Energy in Biological Systems

Overview

This lecture covers essential concepts and terminology about energy in biological systems, focusing on how cells use and manage energy for cellular respiration and photosynthesis.

When and Why Cells Need Energy

• Cells require energy for movement of materials within the cell and for whole cell movement.
• Cell division needs energy to create two new cells from one.
• Active transport of molecules (against a concentration gradient) across membranes uses energy.
• Some chemical reactions require energy input, while others release energy.

Types and Sources of Energy

• Potential energy is stored energy, found in covalent bonds and concentration gradients.
• Kinetic energy is energy in use, such as motion, light, and heat.
• Nonpolar covalent bonds contain more potential energy than polar covalent bonds.
• Lipids (fats) store more energy per gram than carbohydrates and proteins due to more nonpolar covalent bonds.

Chemical Reactions & Energy Changes

• Endergonic reactions require energy input; product bonds have more energy than reactants.
• Exergonic reactions release energy; reactant bonds have more energy than products.
• Exergonic and endergonic reactions are often coupled in cells to drive necessary processes.

Metabolism and Metabolic Pathways

• Metabolism is the sum of all chemical reactions in an organism.
• Metabolic pathways are multi-step sequences where the product of one reaction is the reactant of the next, each step requiring an enzyme.

Photosynthesis & Cellular Respiration

• Photosynthesis: Water + Carbon dioxide + Light energy → Sugar + Oxygen (endergonic, anabolic).
• Cellular respiration: Sugar + Oxygen → Carbon dioxide + Water (exergonic, catabolic).

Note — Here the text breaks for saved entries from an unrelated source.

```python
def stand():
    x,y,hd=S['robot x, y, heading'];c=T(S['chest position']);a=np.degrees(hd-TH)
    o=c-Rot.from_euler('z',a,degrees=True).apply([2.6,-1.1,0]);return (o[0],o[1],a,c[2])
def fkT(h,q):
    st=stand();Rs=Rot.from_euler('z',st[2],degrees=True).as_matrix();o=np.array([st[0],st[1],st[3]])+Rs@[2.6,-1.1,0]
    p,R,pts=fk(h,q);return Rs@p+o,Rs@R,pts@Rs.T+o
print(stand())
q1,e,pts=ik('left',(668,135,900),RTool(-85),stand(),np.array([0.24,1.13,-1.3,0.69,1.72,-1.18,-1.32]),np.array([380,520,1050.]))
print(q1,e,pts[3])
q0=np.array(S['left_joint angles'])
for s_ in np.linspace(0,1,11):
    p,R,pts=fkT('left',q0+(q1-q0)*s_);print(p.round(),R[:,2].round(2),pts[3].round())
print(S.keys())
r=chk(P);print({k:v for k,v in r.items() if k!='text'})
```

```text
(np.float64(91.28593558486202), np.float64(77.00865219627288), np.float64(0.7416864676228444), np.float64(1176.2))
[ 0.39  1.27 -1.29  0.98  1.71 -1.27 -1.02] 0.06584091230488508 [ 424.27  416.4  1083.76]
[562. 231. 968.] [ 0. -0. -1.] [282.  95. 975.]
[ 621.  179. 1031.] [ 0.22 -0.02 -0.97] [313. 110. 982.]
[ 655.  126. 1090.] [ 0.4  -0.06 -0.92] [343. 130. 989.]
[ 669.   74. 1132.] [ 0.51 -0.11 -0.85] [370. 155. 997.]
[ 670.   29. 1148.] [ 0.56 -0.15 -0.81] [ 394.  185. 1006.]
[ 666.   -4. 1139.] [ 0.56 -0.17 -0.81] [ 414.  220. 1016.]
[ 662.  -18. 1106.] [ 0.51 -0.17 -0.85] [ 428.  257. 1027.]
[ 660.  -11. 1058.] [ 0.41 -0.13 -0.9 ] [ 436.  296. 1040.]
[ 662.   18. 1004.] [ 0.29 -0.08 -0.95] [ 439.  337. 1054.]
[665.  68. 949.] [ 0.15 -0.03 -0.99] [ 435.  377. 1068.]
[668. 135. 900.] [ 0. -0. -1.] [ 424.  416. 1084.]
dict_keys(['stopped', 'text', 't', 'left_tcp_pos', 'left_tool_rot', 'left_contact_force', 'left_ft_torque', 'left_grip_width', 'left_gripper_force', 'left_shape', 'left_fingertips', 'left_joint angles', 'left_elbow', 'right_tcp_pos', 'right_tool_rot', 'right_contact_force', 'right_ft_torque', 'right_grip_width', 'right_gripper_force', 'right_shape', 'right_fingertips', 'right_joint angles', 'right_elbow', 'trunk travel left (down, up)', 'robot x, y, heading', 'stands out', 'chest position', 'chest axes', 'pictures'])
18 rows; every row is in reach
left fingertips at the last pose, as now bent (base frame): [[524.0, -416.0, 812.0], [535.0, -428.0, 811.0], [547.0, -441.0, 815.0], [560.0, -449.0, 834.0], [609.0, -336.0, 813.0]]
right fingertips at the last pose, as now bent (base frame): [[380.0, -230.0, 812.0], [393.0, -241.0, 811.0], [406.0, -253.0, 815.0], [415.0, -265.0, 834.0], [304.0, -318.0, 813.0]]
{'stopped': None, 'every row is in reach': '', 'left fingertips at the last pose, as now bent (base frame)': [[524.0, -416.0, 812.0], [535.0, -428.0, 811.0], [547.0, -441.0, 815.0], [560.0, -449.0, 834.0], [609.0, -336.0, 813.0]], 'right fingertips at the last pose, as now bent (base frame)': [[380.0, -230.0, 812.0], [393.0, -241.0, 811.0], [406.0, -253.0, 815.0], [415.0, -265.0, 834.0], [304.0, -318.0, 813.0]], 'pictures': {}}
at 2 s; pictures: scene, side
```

Anabolic vs. Catabolic Reactions

• Anabolic reactions build complex molecules from simpler ones; require energy (endergonic).
• Catabolic reactions break down complex molecules into simpler parts; release energy (exergonic).

Laws of Thermodynamics

• First law: Energy is not created or destroyed, only changes form.
• Second law: Energy use increases disorder (entropy); heat is a highly disordered form of energy.

Redox (Oxidation-Reduction) Reactions

• Oxidation: loss of electrons (or hydrogen), Reduction: gain of electrons (or hydrogen).
• Redox reactions always occur together and are crucial in cellular respiration and photosynthesis.

ATP and Phosphorylation

• ATP (adenosine triphosphate) is the cell’s energy currency.
• Energy is released by breaking ATP’s phosphate bond (exergonic), driving other reactions (coupling).
• Regenerating ATP from ADP requires energy input (endergonic), which comes from food molecules or concentration gradients.

Key Terms & Definitions

• Potential Energy — Stored energy, often in chemical bonds or concentration gradients.
• Kinetic Energy — Energy of motion, such as heat or light.
• Endergonic Reaction — A reaction that absorbs energy.
• Exergonic Reaction — A reaction that releases energy.
• Metabolic Pathway — Series of chemical reactions where the product of one is the reactant of the next.
• Anabolic Reaction — Assembling complex molecules from simpler ones, energy required.
• Catabolic Reaction — Breaking down complex molecules into simpler ones, energy released.
• Entropy — Measure of disorder; increases as energy is used.
• Redox Reaction — Transfer of electrons; oxidation (loss) and reduction (gain).
• Phosphorylation — Addition of a phosphate group to a molecule, often transferring energy.
• ATP (Adenosine Triphosphate) — Main energy carrier in cells.

Action Items / Next Steps

• Review and memorize the equations for photosynthesis and cellular respiration.
• Learn the definitions of all key terms listed.
• Prepare for upcoming lectures on detailed mechanisms of cellular respiration and photosynthesis.